Friday, March 25, 2011

"Sugar-Mélodrama."

Showing day today again. Man it goes fast! It feels like it was 'Showing day' only yesterday.


This week's Mélo was about a parent and child stuck in a lighthouse because there is a ferocious storm outside. They have very little water left, and the child is sick...delusional sick. The child becomes sicker and sicker and at one pivotal point the child attempts to bite their parent. This is when the parent remembers many kids from the village had contracted rabies from a dog, and the only way to stop the rabies was to kill them. The parent clicks that their child has rabies too, and comes to the conclusion that they will have to kill their own child - which eventually happens - and when the child dies, the storm stops. End.



I worked as a director this week, with Andre as the father and Maria as the daughter. We worked well together throughout the week, mostly walking it through and plotting out what needs to happen when, and then this morning we put it all together. I felt like we'd done a good job structuring the play, making each scene/moment have a clear purpose and different rhythm. We also made the choice to take some risks and perform our piece a bit grander - with bigger gestures and more physicality, and more poetic language.


As a director I felt like I had a nice calm demeanour, and a good sense of how to shape the piece - particularly with rhythms. Looking back now I would have liked to create an environment in which my actors could have improvised like we do in class, and then we could have gone back and tightened things up. But we didn't fully get to that until the last day. Instead we said "I'll say something like this here" when really, like we do with Philippe, we could have just tried to make a scene. I think more pressure was needed to get there. Also, I would have liked to have more time to work on the actors' performances, but we had a script and staging to work out, which took precedent over performance work. And actually, I was happy with what Andre and Maria were doing. In this process I wasn't much of an actor's director, and I understand why others aren't too now! There are lots of other things to consider and in a way it's the actor's job to act. But of course I gave acting directions too - but it is hard to be articulate!


The performance of the piece was as we had rehearsed, but perhaps lacked a bit of the tension I felt we had in rehearsals. We had a false start, because I was using the drum to represent thunder, and Philippe found this distracting. So we had to change - we ended up flagging sound altogether, apart from opening with the sound of recorded thunder. But in our proper performance about a third of the way in Philippe stopped the scene and got Andre to change the way he was performing - more like the tough Aussie bloke Philippe had led him to previously. And then that was it. He stopped it because it was a bit boring I guess, and that's fine, but it was annoying because he stopped it just before a big change, and from then on was a lot of action. But still - if it's boring, it's boring, and an audience will leave not knowing/caring what they've missed. Philippe said our piece was like "Sugar-Mélodrama." We had tried to be grander and more poetic with the language, particularly with Andre's doom-speeches, but Philippe said it was "bla bla bla boring." Later I asked if text in Mélodrama can ever be beautiful? And he said no. It can be good, but not beautiful. Okay. Also Philippe said Andre looked at the People of Paris all the time, instead of now and then for effect. This is something I hadn't noticed, as I figured Andre's character was looking out a window. But I guess now that I should have led him to lower his view, or change up where he looks for effect.

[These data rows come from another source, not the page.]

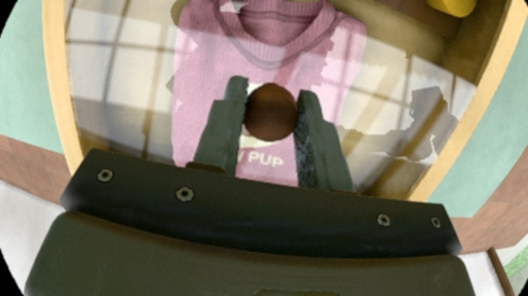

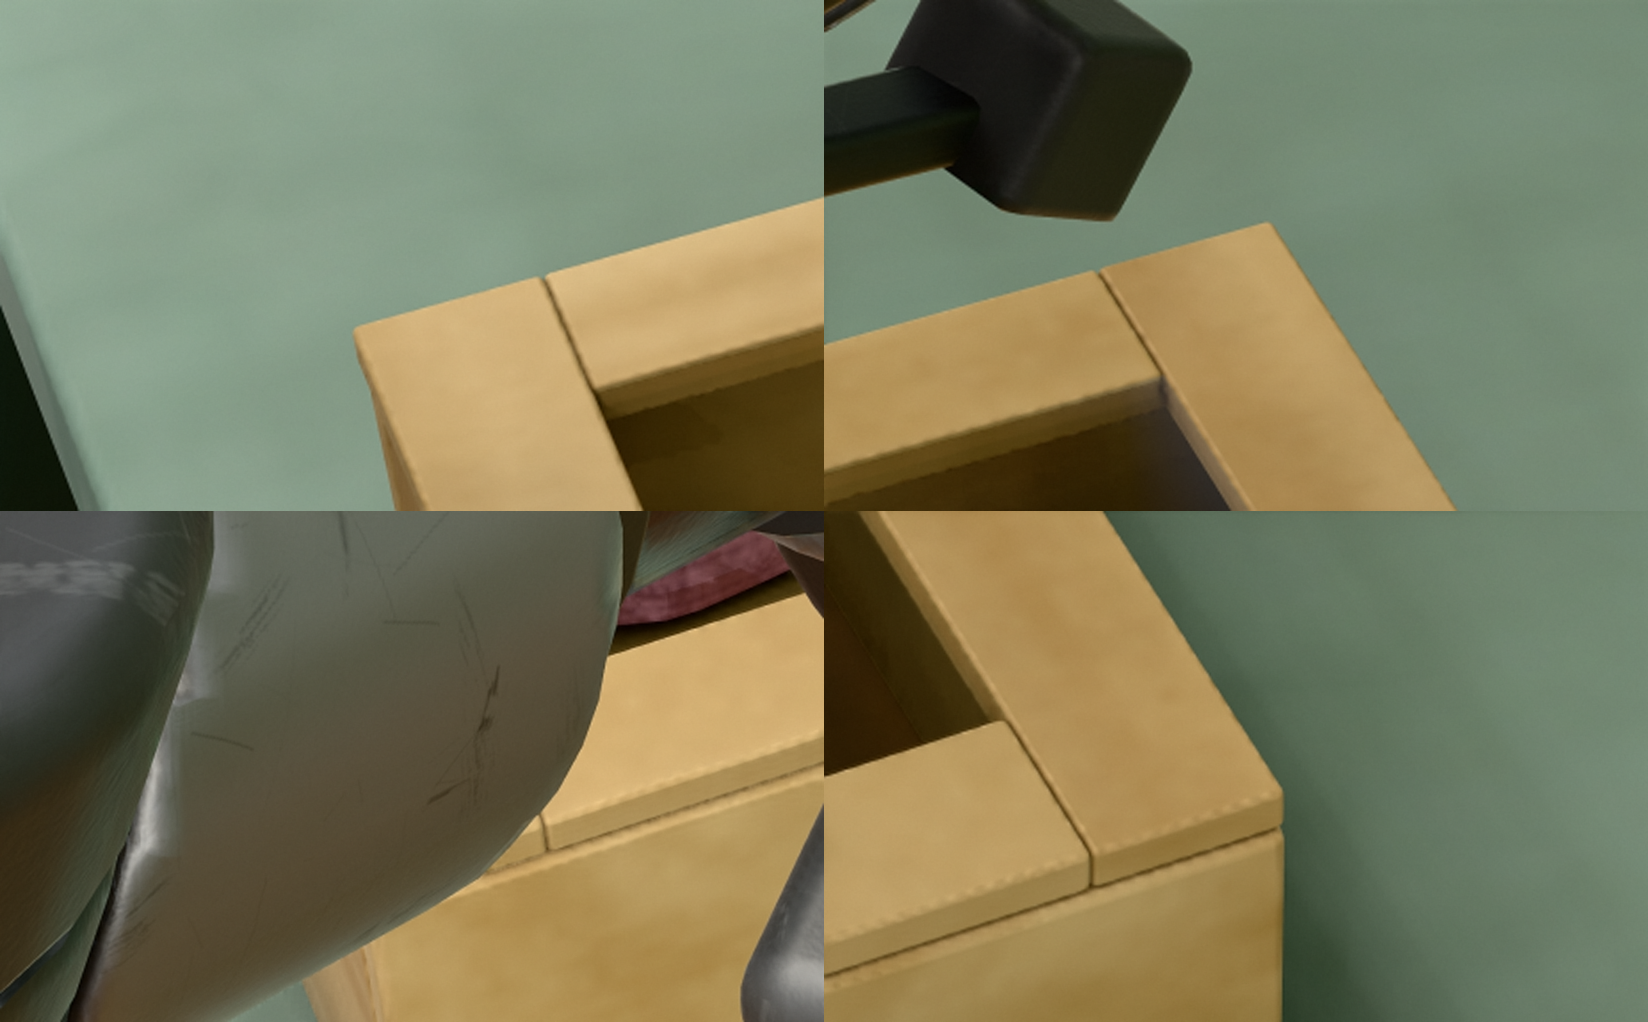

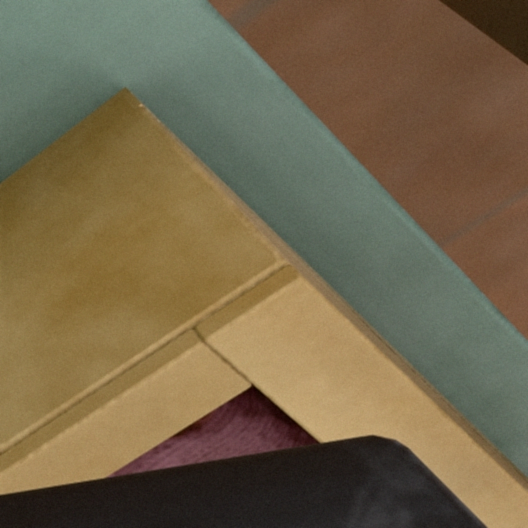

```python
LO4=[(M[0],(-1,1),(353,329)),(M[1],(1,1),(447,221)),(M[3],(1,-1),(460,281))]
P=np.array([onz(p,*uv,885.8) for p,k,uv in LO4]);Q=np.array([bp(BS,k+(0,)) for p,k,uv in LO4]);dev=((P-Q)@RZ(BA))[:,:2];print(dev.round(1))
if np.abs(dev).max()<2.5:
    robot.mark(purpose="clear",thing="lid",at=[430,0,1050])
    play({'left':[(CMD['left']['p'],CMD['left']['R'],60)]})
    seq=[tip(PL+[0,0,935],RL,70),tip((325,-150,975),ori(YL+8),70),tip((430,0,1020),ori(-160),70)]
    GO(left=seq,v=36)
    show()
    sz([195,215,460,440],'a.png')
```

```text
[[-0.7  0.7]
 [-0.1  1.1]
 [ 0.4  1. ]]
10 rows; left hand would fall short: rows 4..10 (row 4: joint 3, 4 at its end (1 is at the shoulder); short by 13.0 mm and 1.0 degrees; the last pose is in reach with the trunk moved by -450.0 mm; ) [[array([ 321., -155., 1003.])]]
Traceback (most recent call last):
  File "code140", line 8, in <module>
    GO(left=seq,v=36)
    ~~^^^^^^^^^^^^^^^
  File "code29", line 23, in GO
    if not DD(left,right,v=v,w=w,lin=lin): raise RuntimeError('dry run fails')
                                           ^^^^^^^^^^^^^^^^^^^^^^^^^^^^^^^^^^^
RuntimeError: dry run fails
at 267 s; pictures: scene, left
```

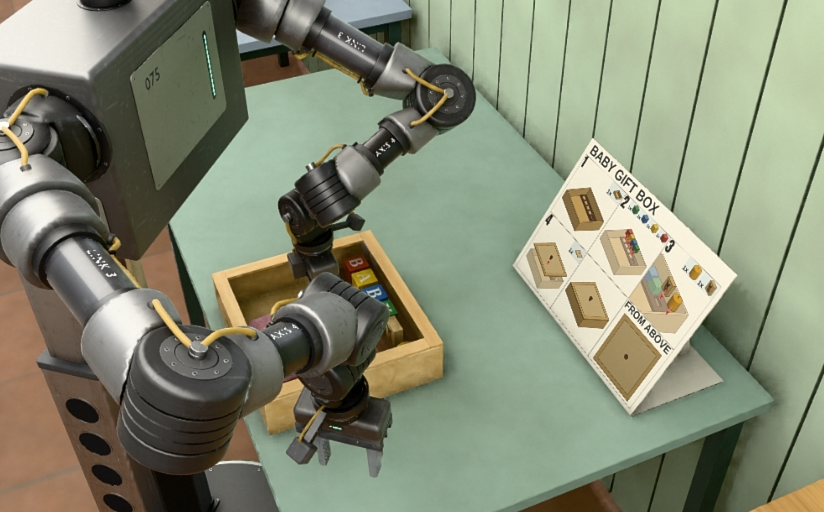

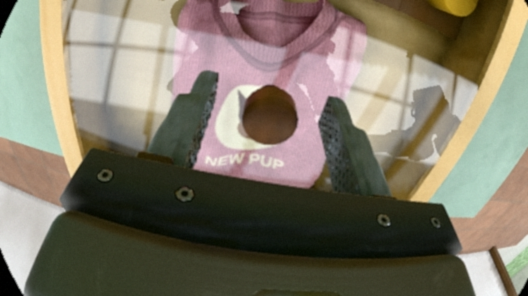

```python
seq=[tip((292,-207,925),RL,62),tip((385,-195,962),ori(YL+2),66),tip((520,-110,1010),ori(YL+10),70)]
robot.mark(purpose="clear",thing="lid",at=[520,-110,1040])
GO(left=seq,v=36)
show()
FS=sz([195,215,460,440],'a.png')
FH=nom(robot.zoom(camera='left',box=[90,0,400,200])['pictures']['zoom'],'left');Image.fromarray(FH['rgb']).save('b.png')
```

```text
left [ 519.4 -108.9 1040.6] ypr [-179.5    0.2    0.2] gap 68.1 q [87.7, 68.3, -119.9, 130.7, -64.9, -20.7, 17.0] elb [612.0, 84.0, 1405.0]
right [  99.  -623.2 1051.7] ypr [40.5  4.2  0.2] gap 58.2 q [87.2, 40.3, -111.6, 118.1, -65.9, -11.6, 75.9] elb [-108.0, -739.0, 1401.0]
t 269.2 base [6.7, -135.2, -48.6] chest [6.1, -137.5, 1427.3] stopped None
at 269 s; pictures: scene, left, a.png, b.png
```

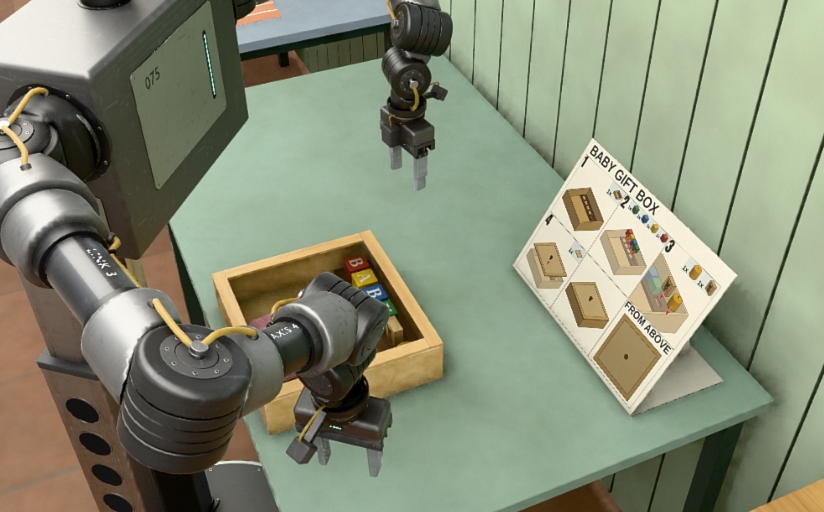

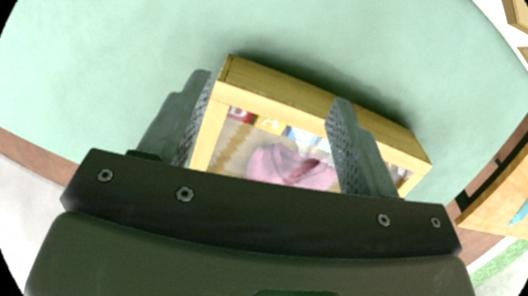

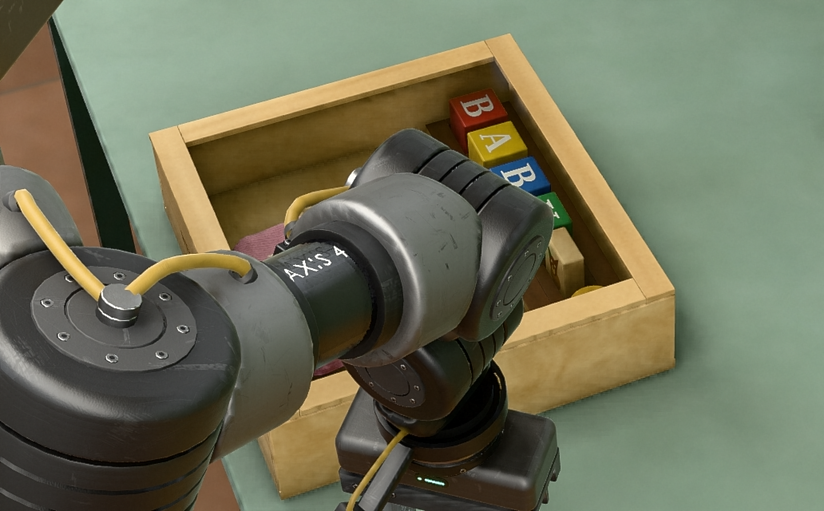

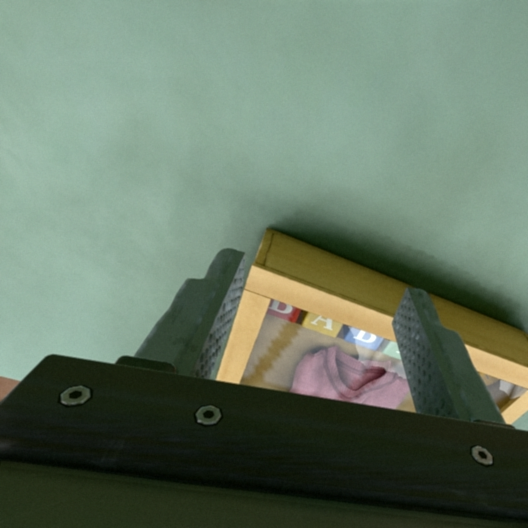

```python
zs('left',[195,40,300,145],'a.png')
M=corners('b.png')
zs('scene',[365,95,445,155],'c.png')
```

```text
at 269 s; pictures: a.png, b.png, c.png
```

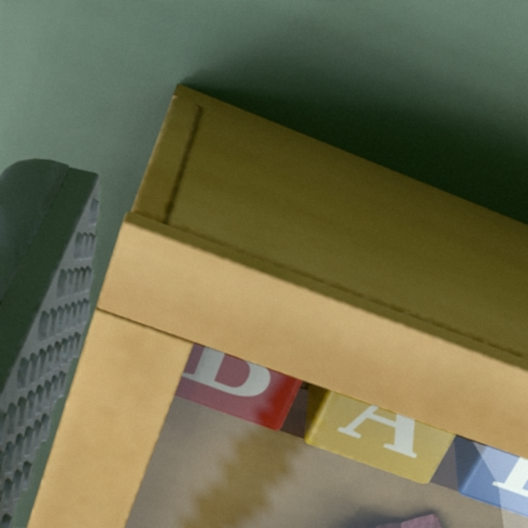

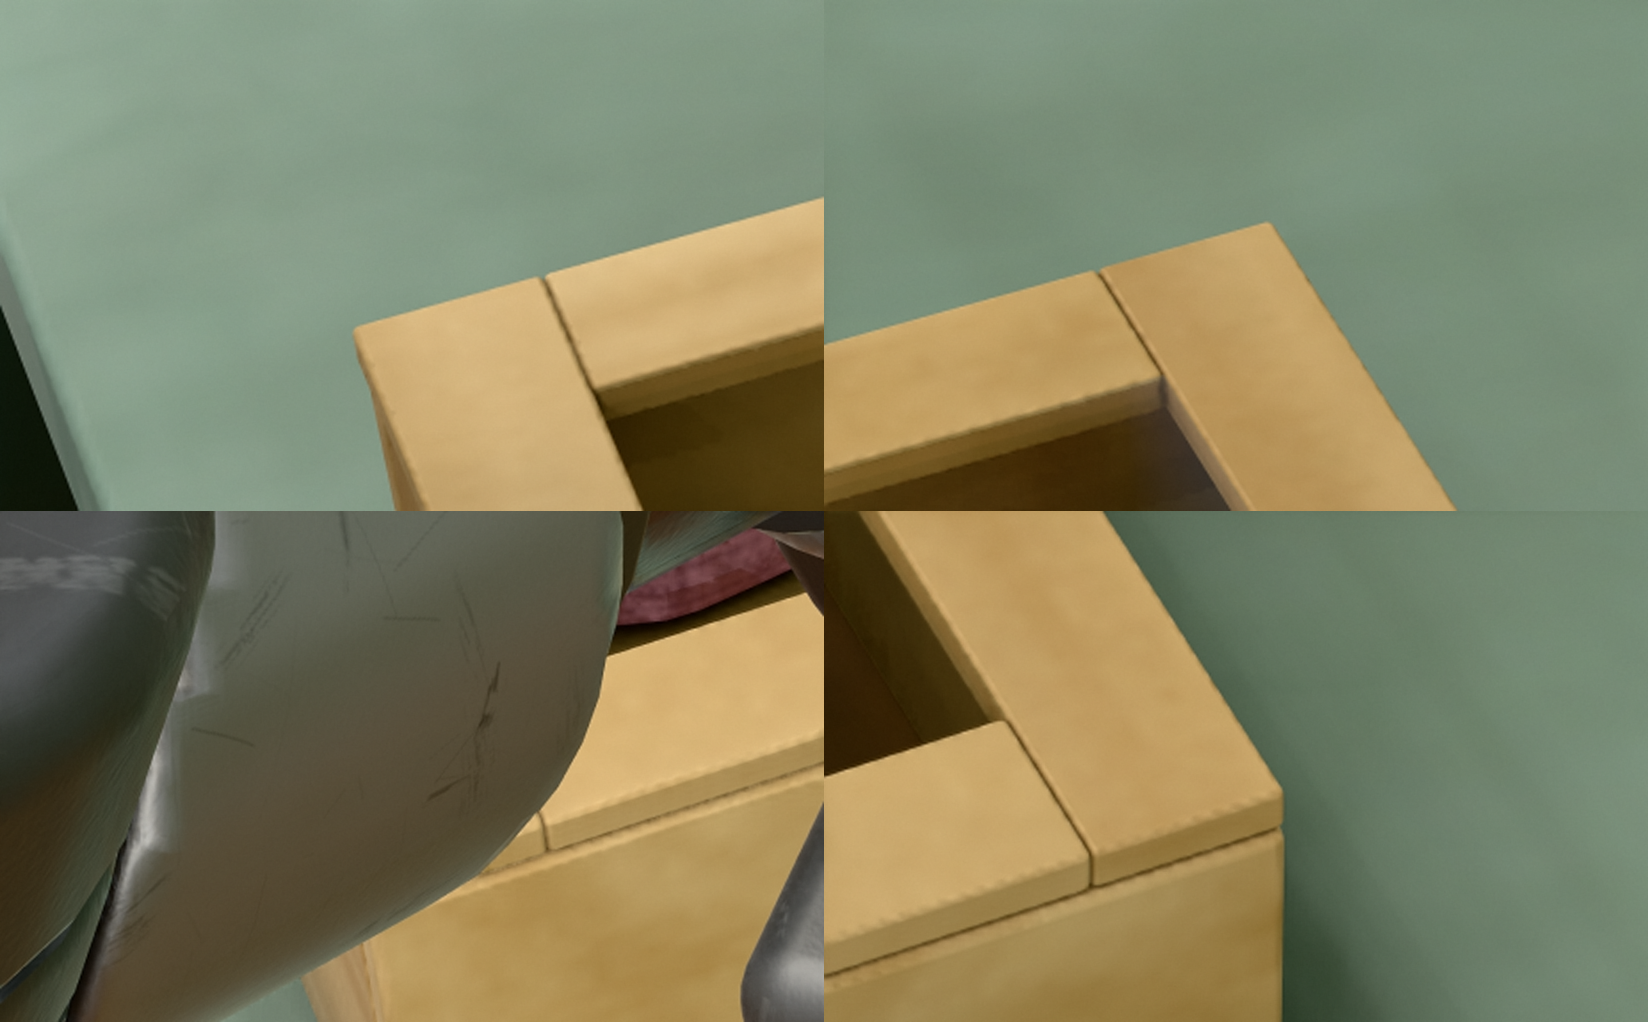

It was just really frustrating to have worked hard (we put a lot of thought and effort into it) on a piece showing what we think Mélodrama could be, and then to have it cut short. But we still did the work, and learnt from it, and enjoyed it. So that's something.

At the end of class Philippe reiterated that Mélodrama is more a form for the actor than the writer. "It's actor."

"It's more for acting - If your story is not so good but the actor takes a risk, it's okay."

"It's not spaghetti over-cooked. It's not ohh ohhh oohh." It has balls.